Ia meminta Badan Pendapatan Daerah (Bapenda) dan Dinas Perindustrian, Perdagangan, dan Koperasi (Disperindagkop) mengurangi penarikan pajak terhadap pelaku UMKM.
Menurut Wiyatno, kesejahteraan masyarakat tetap menjadi prioritas utama sehingga kebijakan daerah tidak boleh memberatkan dunia usaha kecil.
Ia mengatakan peningkatan Pendapatan Asli Daerah (PAD) akan ditempuh melalui cara lain yang tidak menambah beban masyarakat maupun pelaku usaha.
Wiyatno mengungkapkan Kabupaten Kapuas tahun ini mengalami tekanan fiskal akibat pemotongan dana transfer dari pemerintah pusat yang nilainya hampir mencapai Rp700 miliar.
Selain itu, masih terdapat dana transfer yang menjadi hak pemerintah daerah namun hingga kini belum diterima.

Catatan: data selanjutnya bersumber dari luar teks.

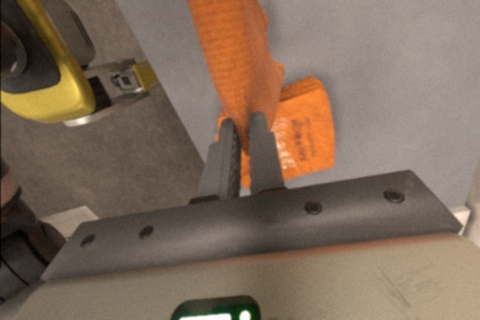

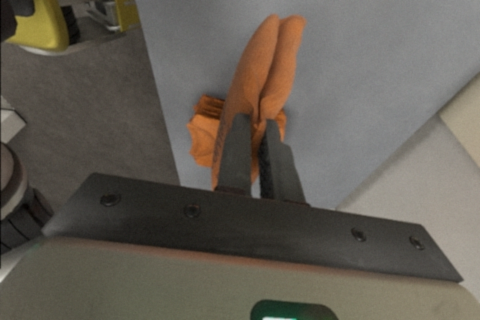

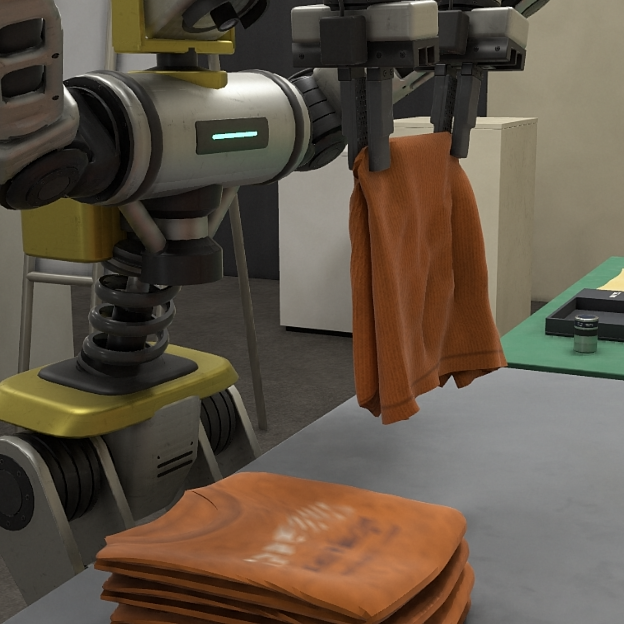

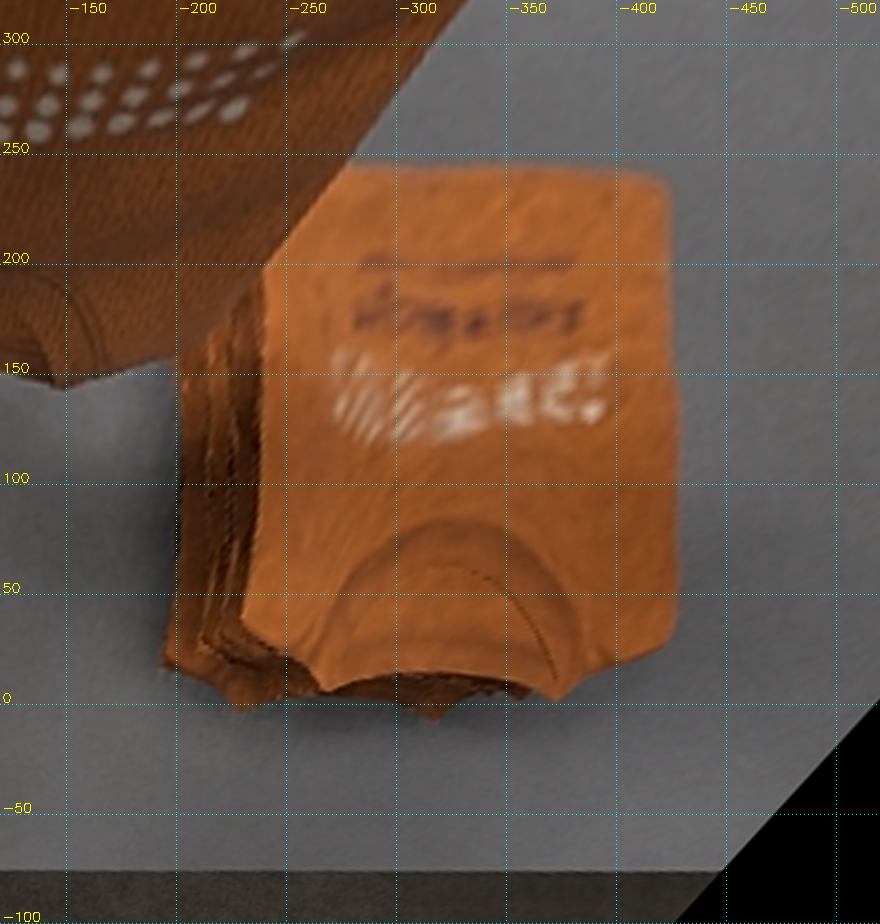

Ia menyebut dana tersebut seharusnya dapat dimanfaatkan untuk membangun infrastruktur, termasuk jalan penghubung di beberapa kecamatan.
Meski demikian, Wiyatno bersyukur APBD Kabupaten Kapuas masih berada di kisaran Rp2,6 triliun dan dinilai lebih baik dibandingkan sejumlah daerah lain.
Dengan wilayah yang sangat luas, pemerintah daerah akan mengedepankan inovasi serta menetapkan skala prioritas dalam penggunaan anggaran.
{nextPage}
Di tengah keterbatasan anggaran, masyarakat Kapuas tetap memperoleh manfaat dari berbagai program pemerintah pusat, seperti cetak sawah, bantuan alsintan, Kampung Nelayan, Sekolah Rakyat, dan Sekolah Terintegrasi.
Wiyatno juga mengapresiasi peluncuran sistem e-Retribusi oleh Bapenda serta berharap sinergi seluruh perangkat daerah mampu meningkatkan kemandirian fiskal demi mendukung pembangunan dan kesejahteraan masyarakat.